La leadership di progetto

Innovazione significa anche acquisire una mentalità progettuale e comprendere le caratteristiche ed il ruolo del Project Manager

Quando un’azienda affianca al tradizionale lavoro per compiti quello per progetti deve parallelamente accostare alla cultura “di ruolo” quella “del risultato”. Questo processo impone un cambiamento ai modelli mentali del personale aziendale, e consente il passaggio da un contesto ripetitivo, prevedibile e definito a un ambito lavorativo costituito da innovazione, imprevedibilità e incertezza di confini.

Con tale approccio culturale, è possibile creare un gruppo di persone che lavora per obiettivi condivisi, un team di progetto che affronta sequenze operative incerte, e scadenze spesso critiche, attraverso il gioco di squadra.

Le risorse che compongono i gruppi di progetto sono spesso legate a specifiche funzioni aziendali, nelle quali compiono attività ordinarie sotto la supervisione dei capi funzione. Nel momento in cui concorrono al lavoro su attività progettuali, esse partecipano anche alla vita di un team.

Così, le norme comportamentali standard, comuni a tutta l’azienda, si uniscono alle regole specifiche del gruppo. Tra queste, c’è la necessità di accettare la guida di una figura straordinaria, il Project Manager, che si assume generalmente le seguenti responsabilità:

  • creare e gestire il team di progetto;
  • gestire le relazioni fra il team di progetto e l’esterno;
  • filtrare gli scambi informativi fra le entità esterne al team;
  • mediare nei rapporti fra le funzioni aziendali e il team;
  • promuovere il cambiamento.

Come si può intuire, il potere del Project Manager è per natura diverso da quello del responsabile di funzione. Da un lato per la posizione trasversale che egli occupa all’interno dell’azienda, dall’altro per la gestione di un gruppo dinamico che deve affrontare, in modo coeso, obiettivi temporanei e innovativi.

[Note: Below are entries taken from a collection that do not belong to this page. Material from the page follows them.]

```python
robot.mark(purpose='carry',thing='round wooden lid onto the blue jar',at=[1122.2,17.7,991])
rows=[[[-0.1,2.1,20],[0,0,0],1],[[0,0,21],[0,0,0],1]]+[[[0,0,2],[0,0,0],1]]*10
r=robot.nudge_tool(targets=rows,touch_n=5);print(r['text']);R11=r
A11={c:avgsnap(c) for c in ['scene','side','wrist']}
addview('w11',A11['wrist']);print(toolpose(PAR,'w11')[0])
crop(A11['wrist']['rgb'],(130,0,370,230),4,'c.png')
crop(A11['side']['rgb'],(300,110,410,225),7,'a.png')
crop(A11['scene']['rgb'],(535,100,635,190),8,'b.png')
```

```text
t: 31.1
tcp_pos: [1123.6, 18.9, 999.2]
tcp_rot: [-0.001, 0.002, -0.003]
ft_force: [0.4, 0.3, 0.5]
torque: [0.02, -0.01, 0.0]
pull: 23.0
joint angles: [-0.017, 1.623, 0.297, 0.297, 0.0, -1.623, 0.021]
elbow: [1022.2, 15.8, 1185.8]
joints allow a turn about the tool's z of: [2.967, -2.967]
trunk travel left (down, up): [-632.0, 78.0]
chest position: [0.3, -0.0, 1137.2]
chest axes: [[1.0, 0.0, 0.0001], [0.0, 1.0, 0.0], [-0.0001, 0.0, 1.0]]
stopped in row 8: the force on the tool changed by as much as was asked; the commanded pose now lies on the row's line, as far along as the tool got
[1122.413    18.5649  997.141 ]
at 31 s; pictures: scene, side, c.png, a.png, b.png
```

A parte il potere del Project Management legittimato dall’organizzazione – che deve consentirgli di pianificare, organizzare, controllare – c’è da considerare un potere legato alle dinamiche relazionali interne al team. Il Project Manager, infatti, deve acquisire un’autorevolezza sulle persone che non può ricevere da alcuna nomina dirigenziale. Egli, in sostanza, deve conquistare una leadership che gli permetta di:

  • comunicare una visione;
  • stimolare entusiasmo e creatività;
  • incoraggiare lo spirito di squadra;
  • gestire i conflitti;
  • responsabilizzare i membri del gruppo sul valore del loro contributo.

Ciò che conduce alla leadership non sono necessariamente le competenze tecniche. In realtà, il Project Manager deve presentare un’ampia gamma di competenze. Oltre alle conoscenze sulla materia del progetto, dovrà manifestare competenze gestionali, di negoziazione e organizzazione.

Non è possibile, dunque, pensare al capo progetto unicamente come a un tecnico-professionista. Egli è un manager dinamico con le proprietà di un coach, qualità che gli consentono di organizzare, nel gruppo di lavoro, le competenze tecniche necessarie.

Per questi motivi, il Project Manager deve possedere anche una certa sensibilità nelle dinamiche relazionali e comunicative. Un progetto, in definitiva, è anche gestione di risorse umane e l’abilità nel gestire e motivare il team è un elemento fondamentale per portare un progetto al successo.